Isak snaps out of the dream to a pensive Marianne smoking a cigarette. She tells Isak that he and Ewald are very alike. She talks about the moment when she told Ewald that she was pregnant and was looking forward to having the baby. Ewald is a little rattled and doesn’t betray any emotion except disappointment, as he does not want a child. He tells her that “he was an unwanted child in a hellish marriage.” And as a result, he is opposed to idea of having a child. Clearly, his parents strained relationship affects his own opinions regarding marriage, fatherhood and in general, relationships. He states that he “does not wish to live life one day longer than he intends to” (thinks of himself as a “walking corpse”). This scene reinforces the anguish inside Evald, who is becoming as cold, distant and stone-hearted as his own parents. Marianne also divulges in a moment of sentimentality that she wants the child, and that she loves her husband, breaking down in the process. Isak then gives her advice and talks to her frankly about his own hellish marriage, contemplating the impact his marriage had on Evald and nodding when she says she wants to make the most of her marriage.

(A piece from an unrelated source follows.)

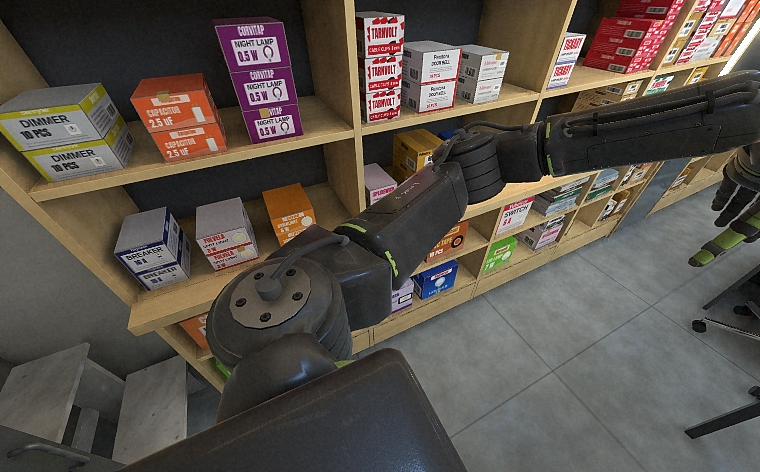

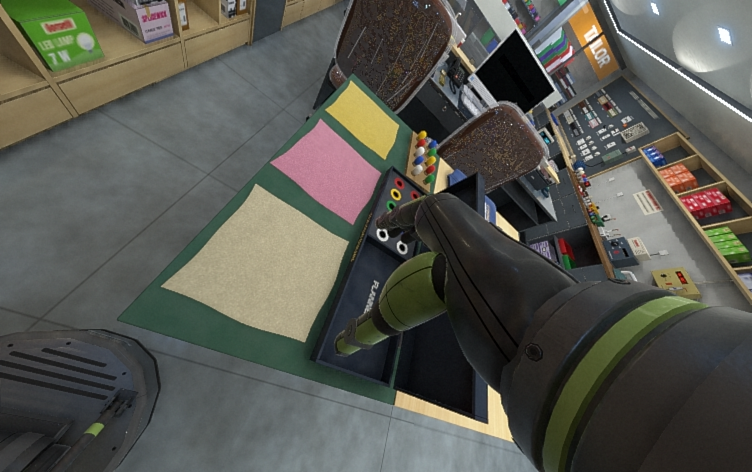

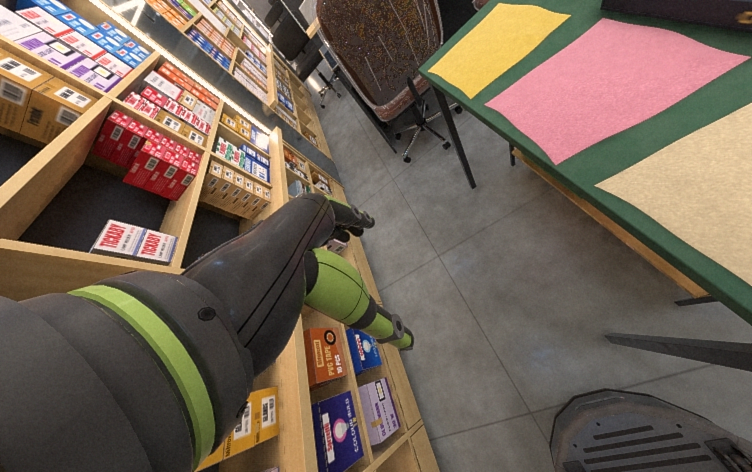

They finally reach Lund, and meet Evald, who continues with his distant, cold approach towards Marianne. The ceremony then commences and his thoughts go back to the day’s events.
Following the ceremony, he apologizes to his caretaker, Miss Agda, who is surprised at his gentleness. (This emphasizes that his transformation is complete). Evald comes to bid him goodnight and Isak counsels Evald to patch up with Marianne, and tells him that he doesn’t owe him the money anymore.
In the last scene, there is a radiant light on Isak’s face as if he has come to terms with his life and truly forgiven and forgotten. He has a beautiful dream and wakes up a happier man. The movie starts with a nightmare and ends with a placid dream indicating closure on the part of Isak.
Bergman’s movies have always dealt with man’s existence, and his questions regarding why he must live, what are the things he must do, and how does he approach his mortal end. A lot of these questions must have haunted him prior to his death (which was quite recent). However, he leaves indelible marks on the conscience, thought process, and existence of the viewers, many of whom have similar conflicts, questions, and opinions on life. The surrealistic, Dali-inspired dream sequences are very reflective of his own conflicts and give an insight into the reasons why Isak became the way he did – widely respected, apparently a complete man on the outside, but one torn apart from within with his immense struggles, turbulence and discomfiture.